I think the purpose of life is to discover who we are and what we are capable of. We don't always consciously choose how much we pay for these lessons and when. This learning process is sometimes risky and painful.
Two weeks ago I posted an article about a mountain bike crash two years ago on the Portal Trail in Moab that landed me in the hospital for 8 days. I had some unfinished business with this treacherous trail, and this past week, Tania and I hiked up to where I went over the bars just 100 meters from the finish.
Portal is infamous for the number of people who have died on it. It's difficult to overstate how dangerous this trail is. All the ways it's possible to get banged up, seriously hurt or die on a mountain bike are available to the unwary rider on the final 300m descent. This was all too obvious to my bride as we walked up all the super rowdy sketchy bits cut perilously into the steep sandstone.
My friend Craig and I rode the 35km trail as it began from deep in Canyonlands National park, to the top of Gold Bar Rim where much of the airy double black riding is within a body length from free fall. I don't really remember thinking about anything other than the trail in front of me and we both arrived at the start of the last 3km down Portal having ridden pretty much everything. We executed the last section very carefully, with full concentration, walking the two mandatory dismount areas where the trail narrows to eighteen inches right on the edge of the cliff (around the corner in photo below). Everything else went smoothly and cleanly. It is to this day my favourite trail.
I was very curious to see exactly where I had fallen. I had broken my derailleur on a rock drop near the end of the day. Most of the intense, spooky moves were behind us as we finished on "relatively easy" terrain. I thought I could coast down to the road with my broken bike. When I got to the crash site, all I could think was, "I rode down 35km of the scariest shit I've ever done and this is where I ate the dust?" In fact I had never been even near the hospital in 35 years of mountain biking, ice climbing or back country skiing. But as I figured out exactly how I crashed, I realized how close I was the whole time. I hit a relatively small, relatively innocuous rock edge. Since I had no drive train, I couldn’t peddle over the edge and stopped dead. The handle bar jammed under my rib cage as I flipped over the bars onto my back, perforating my bowel.
It's possible to do a long stretch of complex work with great finesse and still trip up on something relatively minor with a very slight lapse in concentration.

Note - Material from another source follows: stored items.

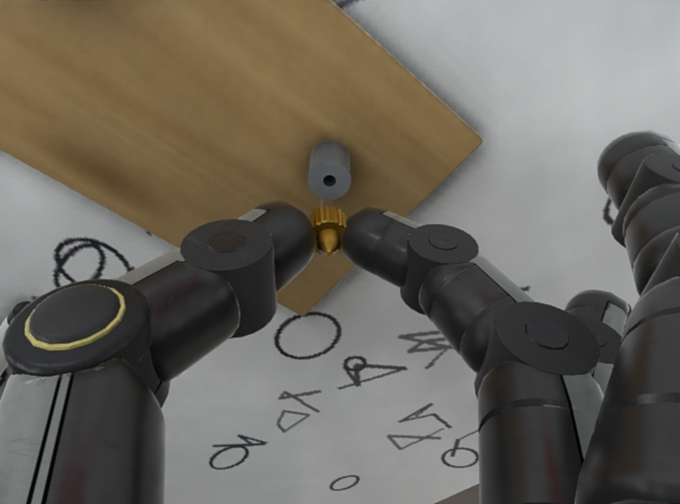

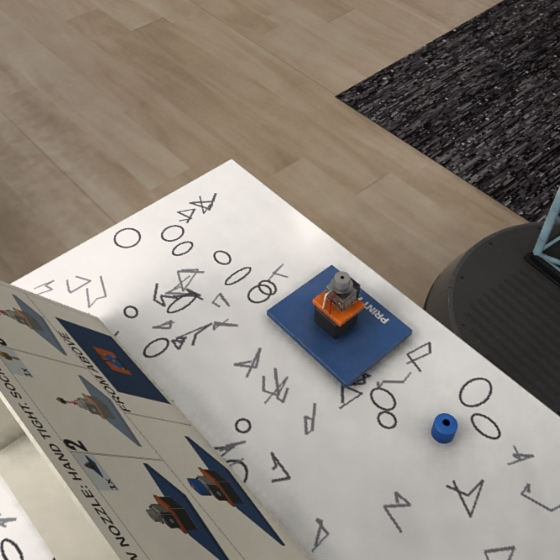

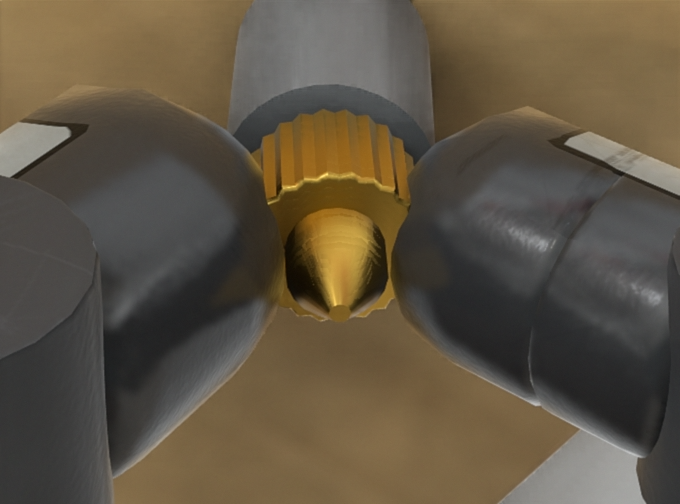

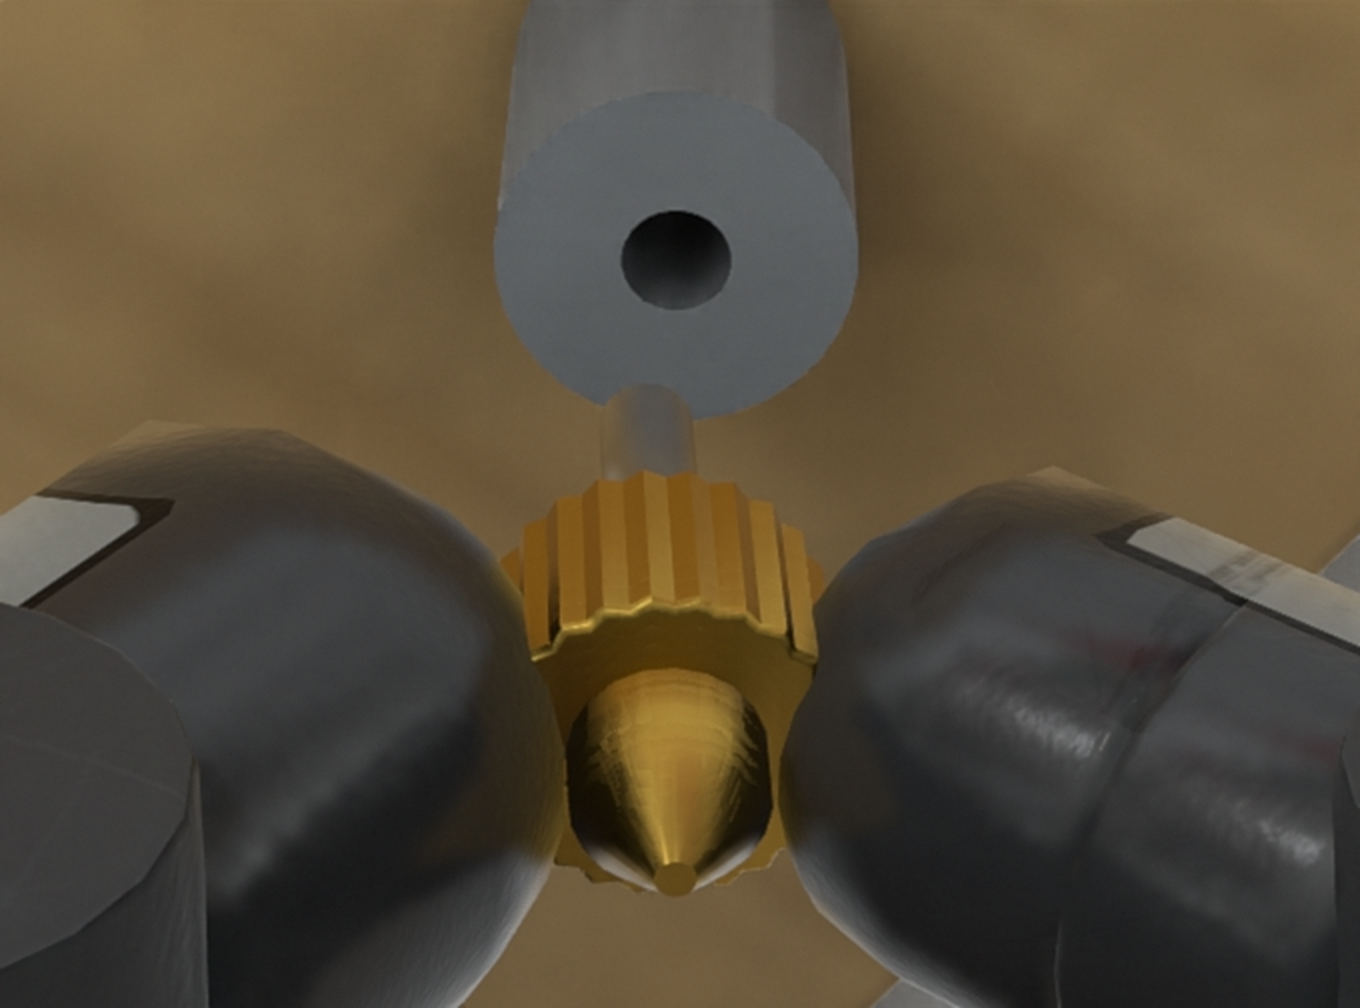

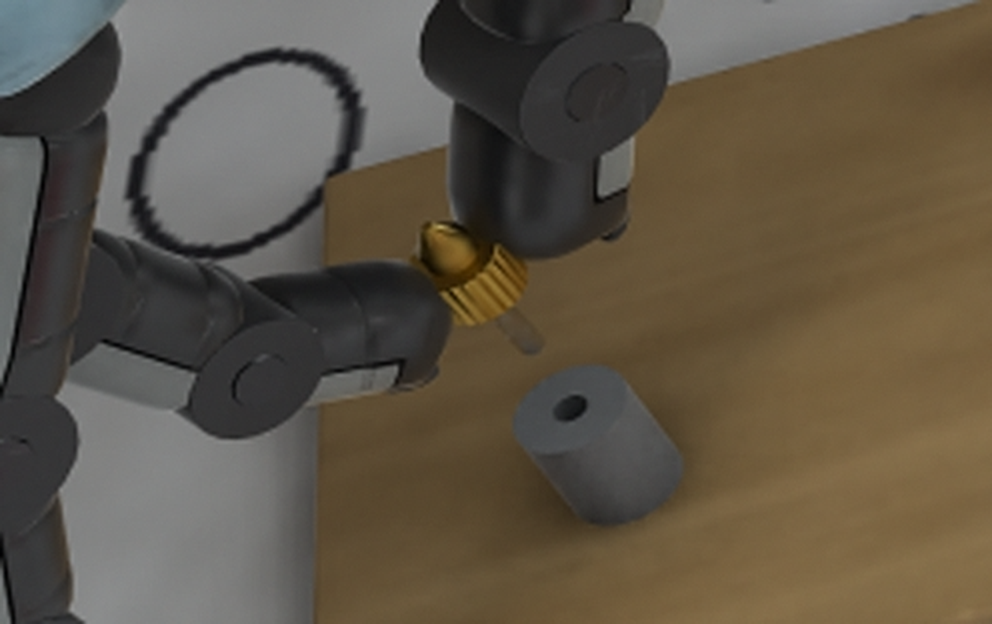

Obviously it's painfully easy to catch an edge in any worthwhile pursuit. And it’s somewhat of a truism that if you are looking to find the edge, you will find it. I don’t believe this is a reckless pursuit: we all have to do what we all have to do, whether the adventure is outdoors on a trail or indoors in a boardroom
As an outdoor athlete, I have no more great mysteries to unfold. I am grateful for the knowledge that I don’t lose my shit during extreme danger and can keep my concentration in tact and on the task at hand under even intense pressure. I am also grateful that the tuition for these life lessons was not fatally high. I also think the purpose of life is to contribute to the human condition. I think the qualities we discover make us useful in the service of others. That can feel risky too but we're less likely to end up dead doing it.
A big shout out to Craig Fraser for his example of airtight resolve on the ride and getting me off the trail and into the hospital.